Don’t expect to get rich, and you have to enjoy it,” was the advice Laura King had for anyone wanting to get into the cattle business.
On their 630-acre farm in Dallas County, two sisters, Laura Carolyn King and Elsie (Toot) Pryor, are perfectly content. Together, they have been running the farm for 22 years. Around 1914 their maternal grandparents purchased the first 160 acres of the farm. Laura enjoyed supplying a bit of history.
“My grandmother was from Iowa and when she was young; she married and went to Kansas. She hated Kansas. She wanted trees. So she talked my grandfather into buying her a place she could stay in the summertime. She hated summers in Kansas. They started out and crossed the border into Arkansas from Parsons, Kan., and thought they would find trees. The tarantulas were migrating across the road. She made him stop the car and said, “I will not live in a place where spiders are that big. You find me another place.” He was taking her to Conway, Ark. "My mother’s maiden name was Conway. So grandpa looks on the map and he sees Conway, Mo.
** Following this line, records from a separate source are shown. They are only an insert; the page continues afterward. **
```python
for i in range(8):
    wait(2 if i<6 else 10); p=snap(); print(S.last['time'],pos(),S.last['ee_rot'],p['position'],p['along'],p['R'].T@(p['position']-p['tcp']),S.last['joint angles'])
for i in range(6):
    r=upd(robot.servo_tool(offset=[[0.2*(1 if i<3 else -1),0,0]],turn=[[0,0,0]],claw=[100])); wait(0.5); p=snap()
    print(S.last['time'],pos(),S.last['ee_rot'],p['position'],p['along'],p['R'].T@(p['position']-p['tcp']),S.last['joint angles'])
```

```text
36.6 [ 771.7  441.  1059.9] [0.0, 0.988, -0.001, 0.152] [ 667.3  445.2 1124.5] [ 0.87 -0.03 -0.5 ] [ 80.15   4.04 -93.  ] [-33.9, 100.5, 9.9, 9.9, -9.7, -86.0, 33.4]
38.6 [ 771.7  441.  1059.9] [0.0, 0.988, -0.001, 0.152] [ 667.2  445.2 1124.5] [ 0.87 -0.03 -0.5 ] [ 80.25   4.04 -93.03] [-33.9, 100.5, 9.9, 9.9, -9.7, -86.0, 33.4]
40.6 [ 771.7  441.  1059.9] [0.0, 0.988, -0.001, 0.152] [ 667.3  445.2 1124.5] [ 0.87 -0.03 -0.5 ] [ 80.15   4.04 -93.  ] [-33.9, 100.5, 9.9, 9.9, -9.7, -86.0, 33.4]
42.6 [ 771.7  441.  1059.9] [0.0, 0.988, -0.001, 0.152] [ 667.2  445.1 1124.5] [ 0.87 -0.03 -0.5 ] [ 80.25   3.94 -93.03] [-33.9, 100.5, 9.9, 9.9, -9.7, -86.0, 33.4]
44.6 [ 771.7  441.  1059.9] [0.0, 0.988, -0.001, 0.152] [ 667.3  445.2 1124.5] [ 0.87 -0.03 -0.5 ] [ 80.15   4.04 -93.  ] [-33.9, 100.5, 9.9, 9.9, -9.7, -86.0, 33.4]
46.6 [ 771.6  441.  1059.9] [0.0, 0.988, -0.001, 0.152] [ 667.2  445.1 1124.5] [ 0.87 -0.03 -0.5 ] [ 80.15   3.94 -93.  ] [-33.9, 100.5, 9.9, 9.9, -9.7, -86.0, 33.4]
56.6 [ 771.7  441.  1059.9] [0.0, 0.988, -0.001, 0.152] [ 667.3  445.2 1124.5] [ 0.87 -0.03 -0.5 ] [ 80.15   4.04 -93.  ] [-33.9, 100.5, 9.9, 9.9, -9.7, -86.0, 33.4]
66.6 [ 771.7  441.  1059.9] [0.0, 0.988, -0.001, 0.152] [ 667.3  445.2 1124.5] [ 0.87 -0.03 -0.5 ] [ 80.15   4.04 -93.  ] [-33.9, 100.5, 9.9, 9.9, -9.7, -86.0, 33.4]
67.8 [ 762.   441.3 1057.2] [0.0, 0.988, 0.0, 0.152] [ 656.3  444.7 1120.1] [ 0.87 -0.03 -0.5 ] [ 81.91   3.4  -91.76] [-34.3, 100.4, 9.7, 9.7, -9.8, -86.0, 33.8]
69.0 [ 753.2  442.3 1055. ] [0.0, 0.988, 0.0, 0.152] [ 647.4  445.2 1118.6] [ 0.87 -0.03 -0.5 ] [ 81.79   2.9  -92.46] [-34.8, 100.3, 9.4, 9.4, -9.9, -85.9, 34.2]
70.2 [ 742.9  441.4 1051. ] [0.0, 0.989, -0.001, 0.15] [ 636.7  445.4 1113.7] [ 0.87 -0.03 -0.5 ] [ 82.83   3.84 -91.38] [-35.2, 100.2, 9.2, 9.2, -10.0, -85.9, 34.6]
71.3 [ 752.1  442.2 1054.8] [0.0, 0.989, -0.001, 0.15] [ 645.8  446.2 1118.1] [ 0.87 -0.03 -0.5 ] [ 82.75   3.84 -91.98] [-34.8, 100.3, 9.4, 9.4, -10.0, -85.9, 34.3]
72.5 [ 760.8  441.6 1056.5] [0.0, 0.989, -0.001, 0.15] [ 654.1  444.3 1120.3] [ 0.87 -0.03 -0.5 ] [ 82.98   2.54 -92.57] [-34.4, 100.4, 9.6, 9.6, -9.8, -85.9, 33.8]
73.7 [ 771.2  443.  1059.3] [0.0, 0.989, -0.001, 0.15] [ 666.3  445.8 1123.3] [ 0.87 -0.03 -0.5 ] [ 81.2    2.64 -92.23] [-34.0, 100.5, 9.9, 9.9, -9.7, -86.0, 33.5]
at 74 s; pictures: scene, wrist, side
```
So he found Conway and bought 160 acres.”
That was just the beginning. Laura and Elsie’s father bought adjoining property and the farm kept growing.
Laura and Elsie graduated from Conway High School, married, and were busy with lives of their own when their father got sick. That changed their lives.
Twenty-three years ago, Laura came back to help take care of her dad. “I didn’t know a cow from anything. Dad had Angus cows and those cows didn’t like me. They kicked at me. I looked at every one that kicked at me and I said 'just as soon as dad’s gone, you’re the first one on that truck.' I had almost all of them on the truck.” (At least as far as threats went.)
“Mother just knew I was going to move back and take care of everything, and I thought I’d try for a while. After dad was gone and the cows just had me, they kinda liked me. So then they quit kicking at me.”
With her husband still working, Laura went back and forth between Conway and their home in Lee's Summit. When he retired, they moved to the farm in Conway. Laura’s husband, Everett, passed away two years ago.
The two sisters dearly love their farm and rarely leave it. Elsie’s husband, Bernard, does some of their shopping, if it’s a short list. The three live together and are also caring for Bernard’s 98-year-old mother.
These ladies are happy on the farm they inherited from their father, and caring for their 150 head of cattle.
I came down here and my husband told me he’d retire and he said we were going to do all these things. He told me I could have 25 cows and couldn’t have any more.” Laura kept him guessing by saying, “Well, we sold so many off this place and we kept this many on that place.” With four places, she kept him in the dark.
If they had a breed preference, it would be Angus. Laura said, “Because that’s what dad liked.” But they have a variety of breeds in their herd. Their main requirement is disposition. “We can’t have silly cows. We can’t have cows that don’t behave.”